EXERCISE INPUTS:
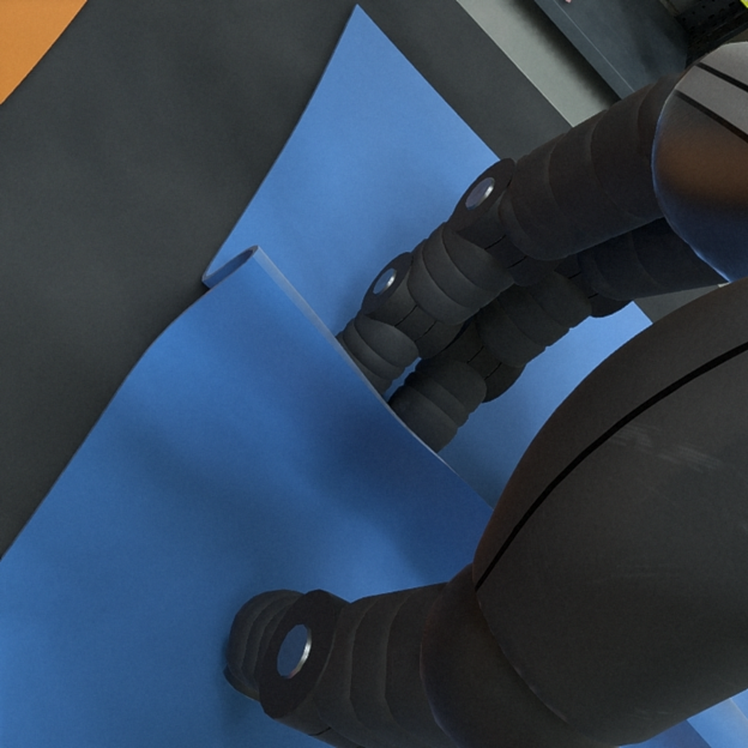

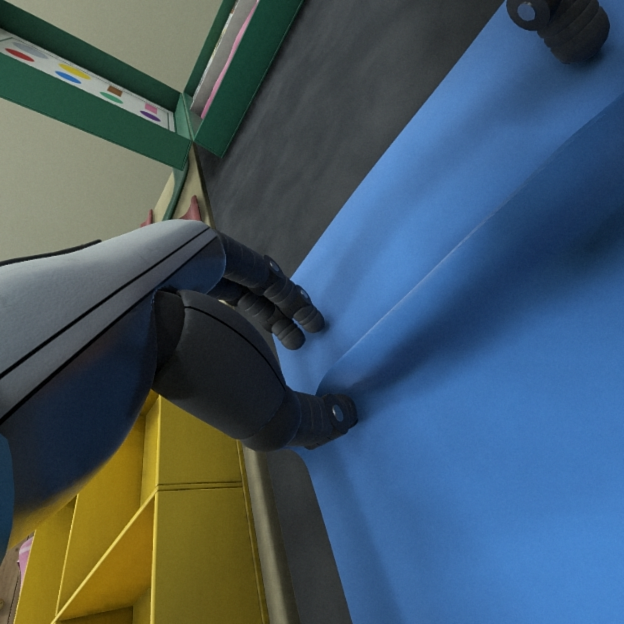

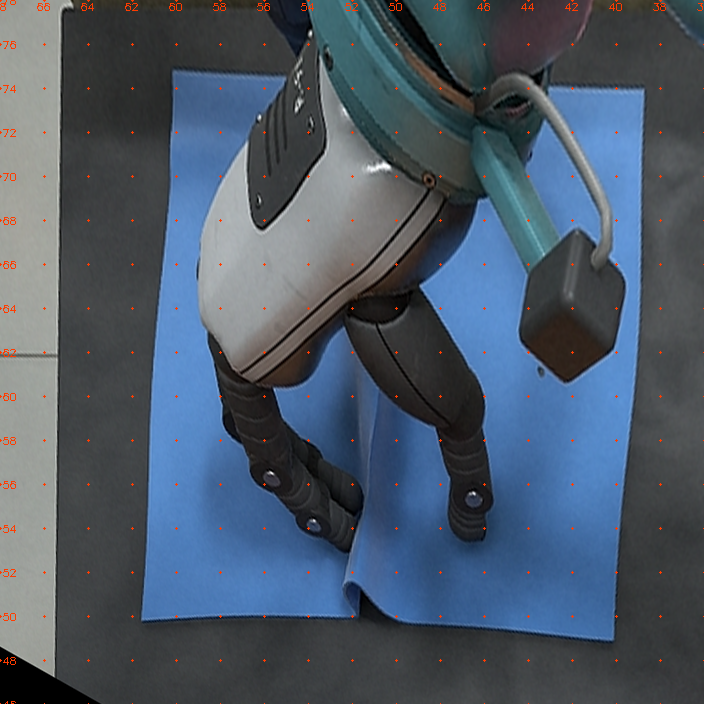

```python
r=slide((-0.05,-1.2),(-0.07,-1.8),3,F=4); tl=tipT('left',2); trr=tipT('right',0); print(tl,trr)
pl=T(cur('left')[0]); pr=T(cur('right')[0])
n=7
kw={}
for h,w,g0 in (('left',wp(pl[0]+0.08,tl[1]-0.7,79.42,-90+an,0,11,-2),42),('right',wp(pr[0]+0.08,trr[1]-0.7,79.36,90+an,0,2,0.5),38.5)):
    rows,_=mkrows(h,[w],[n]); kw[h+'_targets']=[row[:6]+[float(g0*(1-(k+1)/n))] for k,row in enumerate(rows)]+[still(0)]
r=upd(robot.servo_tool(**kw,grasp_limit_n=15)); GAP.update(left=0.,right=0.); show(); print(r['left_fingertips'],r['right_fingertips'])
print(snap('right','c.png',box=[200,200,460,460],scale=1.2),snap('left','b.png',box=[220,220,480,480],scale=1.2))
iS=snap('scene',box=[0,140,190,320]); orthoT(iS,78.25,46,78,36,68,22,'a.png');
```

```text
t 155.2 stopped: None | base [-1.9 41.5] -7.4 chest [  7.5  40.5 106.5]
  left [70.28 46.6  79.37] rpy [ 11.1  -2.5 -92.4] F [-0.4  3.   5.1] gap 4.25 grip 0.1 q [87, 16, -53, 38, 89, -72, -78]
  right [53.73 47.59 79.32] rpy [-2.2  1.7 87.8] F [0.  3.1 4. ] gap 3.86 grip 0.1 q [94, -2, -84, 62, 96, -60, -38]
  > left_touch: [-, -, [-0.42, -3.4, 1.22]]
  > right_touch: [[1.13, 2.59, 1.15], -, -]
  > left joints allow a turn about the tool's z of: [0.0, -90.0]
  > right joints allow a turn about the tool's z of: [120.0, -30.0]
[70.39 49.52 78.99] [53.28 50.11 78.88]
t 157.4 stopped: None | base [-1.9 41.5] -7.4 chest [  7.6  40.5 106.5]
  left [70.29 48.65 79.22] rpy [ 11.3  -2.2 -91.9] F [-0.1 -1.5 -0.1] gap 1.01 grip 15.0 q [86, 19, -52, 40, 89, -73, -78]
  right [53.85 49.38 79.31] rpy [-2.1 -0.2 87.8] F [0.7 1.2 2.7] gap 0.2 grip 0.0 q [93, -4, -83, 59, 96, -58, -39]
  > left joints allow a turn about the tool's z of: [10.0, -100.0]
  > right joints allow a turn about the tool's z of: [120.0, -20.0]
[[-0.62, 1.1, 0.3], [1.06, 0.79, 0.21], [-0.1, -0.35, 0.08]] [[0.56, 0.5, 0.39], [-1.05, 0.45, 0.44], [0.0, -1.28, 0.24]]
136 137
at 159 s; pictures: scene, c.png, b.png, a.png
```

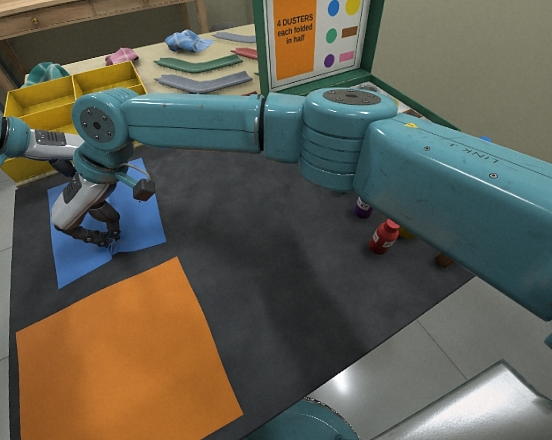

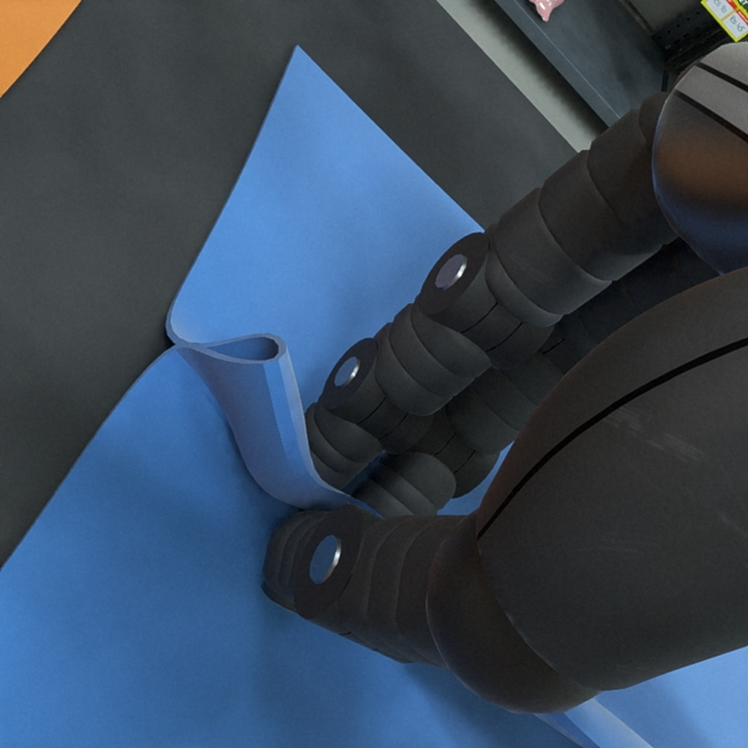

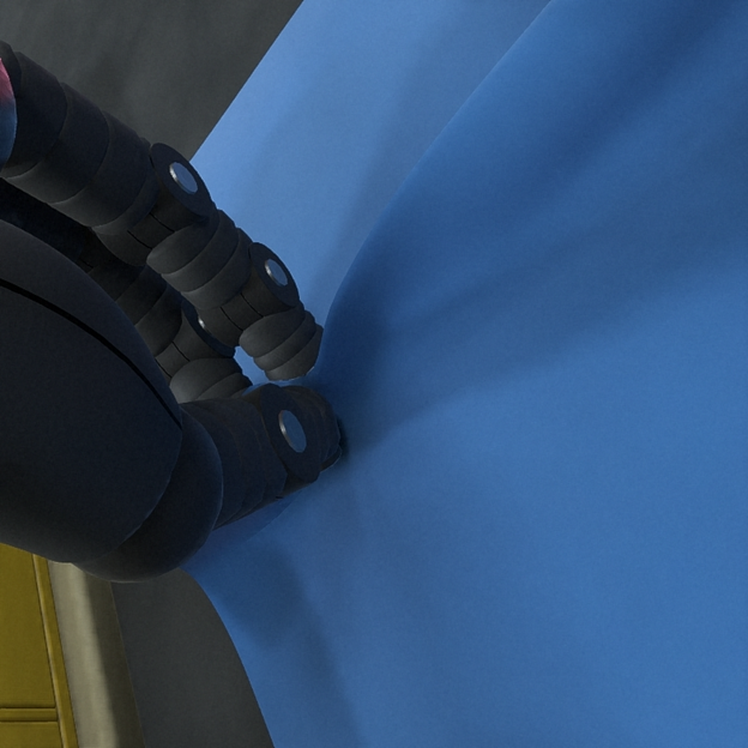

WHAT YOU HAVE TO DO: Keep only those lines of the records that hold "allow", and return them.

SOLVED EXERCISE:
  > left joints allow a turn about the tool's z of: [0.0, -90.0]
  > right joints allow a turn about the tool's z of: [120.0, -30.0]
  > left joints allow a turn about the tool's z of: [10.0, -100.0]
  > right joints allow a turn about the tool's z of: [120.0, -20.0]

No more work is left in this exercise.